Yaşlandığında, babamıza beklediği saygıyı ve ilgili göstereceğiz. Hastalandığında, sağlığına kavuşması için gereken her şeyi yapmaktan geri duymayacağız.
Babamız, emin olsun ki, onu çok seviyoruz. Onun bizim için çektiği sıkıntıları, yorgunlukları unutturacak başarılar elde edeceğiz. Babalar günün kutlu olsun, benim canım babacığım.
“İyi evlat babayı vezir eder; kötü evlat babayı rezil eder.” Sözünü yerine getiren bir değerli Türk evladından örnek veriyorum. Bu kişi Almanya’da doğan bir Türk ailesinin çocuğudur. 14 Haziran 2011, tarihli Akşam gazetesinin birinci sayfası. Başlık şöyle: “Bir Türk Dünya’ya Bedel” en parlak futbolcu 564 TL’lik Mesut ÖZİL Real Madrid’de forma giyen Mesut ÖZİL’ in Mancester United’in ünlü menajeri Alex Ferguson’un yukarıda ki yüksek para teklifini reddettiğini yazdı. Werder Bremen’den 15 Milyon Euro’ya transfer edilen Mesut, hem 17 kat değer kazandı, hem de dünyanın en pahalı oyuncusu ünvanını aldı. ( Bu Türk babası nasıl sevinmesin. Onun nezdinde bütün Türkler seviniyor. Bu çocuğumuzu Allah (c.c.) nazardan esirgesin. Ulu önder Atatürk yıllar önce bu sözü söylemişti.
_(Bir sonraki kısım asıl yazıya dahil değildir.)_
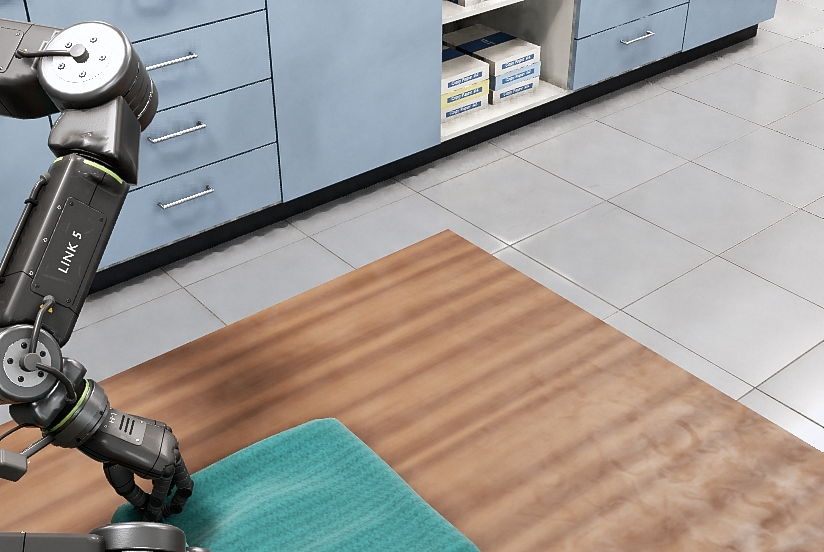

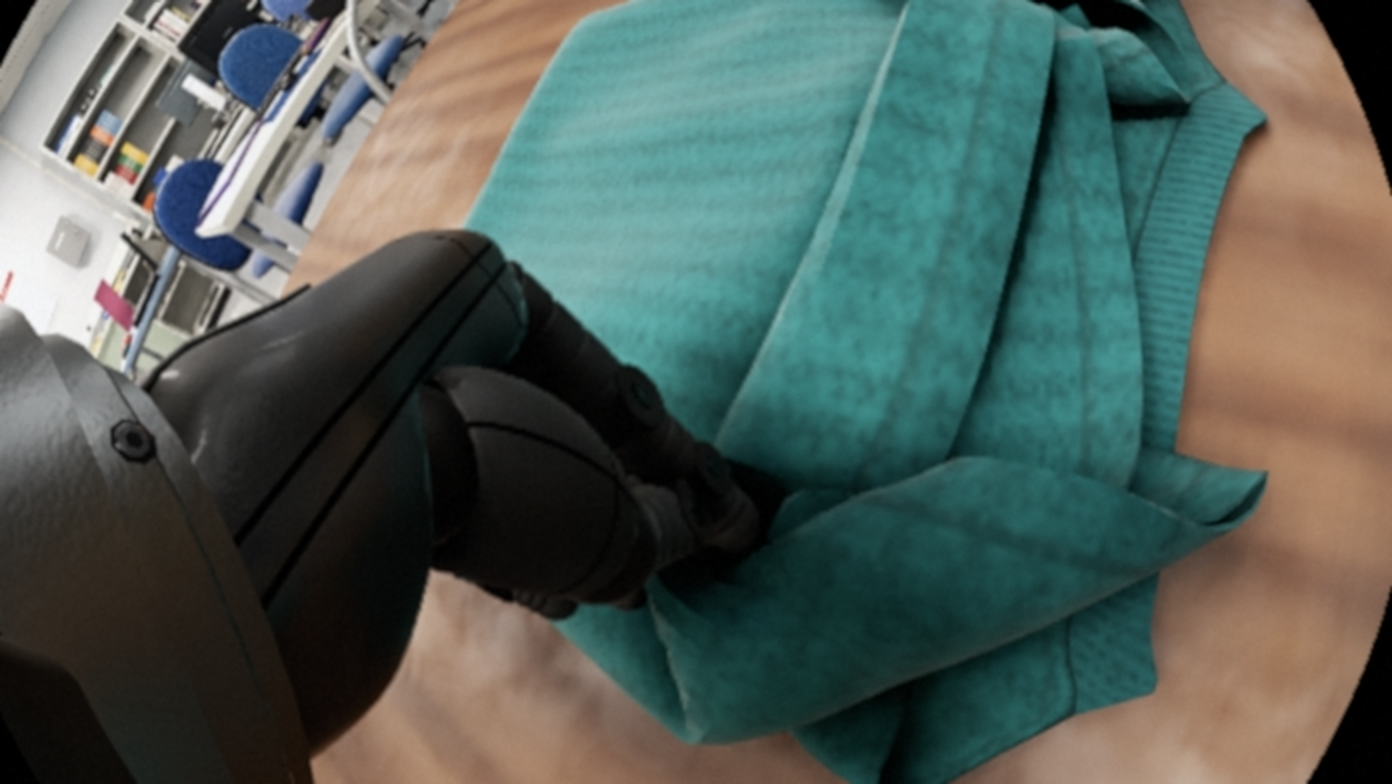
Hatırlatmamda fayda var.) İspanyol kulübü ile 6 yıllık sözleşmesi olan 22 yaşında ki Mesut için Real Madrid’in 25 Milyon Euro’luk bonservis şartı koydurduğu iddia edildi. İspanyol Marca gazetesi, “yaratıcılığı hızı ve asist vermekteki kolaylığıyla” Türk futbolcunun gelecek vaadeden futbolcuların başında geldiğini, Madrid için vazgeçilmez olduğunu yazdı.
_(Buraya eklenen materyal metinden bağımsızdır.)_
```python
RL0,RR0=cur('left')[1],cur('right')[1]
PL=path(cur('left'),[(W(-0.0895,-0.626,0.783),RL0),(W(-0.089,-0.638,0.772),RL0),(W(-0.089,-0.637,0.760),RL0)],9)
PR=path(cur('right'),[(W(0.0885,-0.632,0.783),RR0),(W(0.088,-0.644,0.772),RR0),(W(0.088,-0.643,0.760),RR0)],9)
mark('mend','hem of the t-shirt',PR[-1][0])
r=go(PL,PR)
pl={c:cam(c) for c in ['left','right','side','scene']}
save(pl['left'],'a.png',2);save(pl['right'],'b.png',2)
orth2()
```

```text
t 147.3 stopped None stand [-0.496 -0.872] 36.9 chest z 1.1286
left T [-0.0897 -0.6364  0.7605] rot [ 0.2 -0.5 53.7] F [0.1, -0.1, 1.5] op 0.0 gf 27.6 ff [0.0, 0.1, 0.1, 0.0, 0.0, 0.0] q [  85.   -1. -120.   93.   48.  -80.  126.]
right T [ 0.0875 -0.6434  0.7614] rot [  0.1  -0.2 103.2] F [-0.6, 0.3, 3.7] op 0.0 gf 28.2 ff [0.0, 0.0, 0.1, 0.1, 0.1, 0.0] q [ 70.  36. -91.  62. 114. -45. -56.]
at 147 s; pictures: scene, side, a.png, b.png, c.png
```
Primer Ligin en büyüğü olan Mancester United’da oynamaya sıcak bakmayan Mesut “Madrid’de mutluyum” diyerek teklifi geri çevirdi. Mesutla ilgili haberi manşetine taşıyan Marca gazetesinde “Alex Ferguson, Mesut’un menejeri Reza Fazeli ile temasa geçti” ancak “Teşekkürler Mesut Real Madrid’de çok mutlu ayrılmayı düşünmüyor” diye yazdı.
Babadan oğula
Sevgili oğlum,
Bakma yüzümün fazla gülmediğine. Bilek gücümde, alın terimde sen varsın. Sana karşı duygularımı ancak: baba olduğun zaman anlarsın.
Sevgi ve saygılarımla
Türkiye’mize Milletvekili Seçiminin neticesi hayır, uğur getirsin. Başı dik olarak devletimiz ebediyete kadar yaşasın.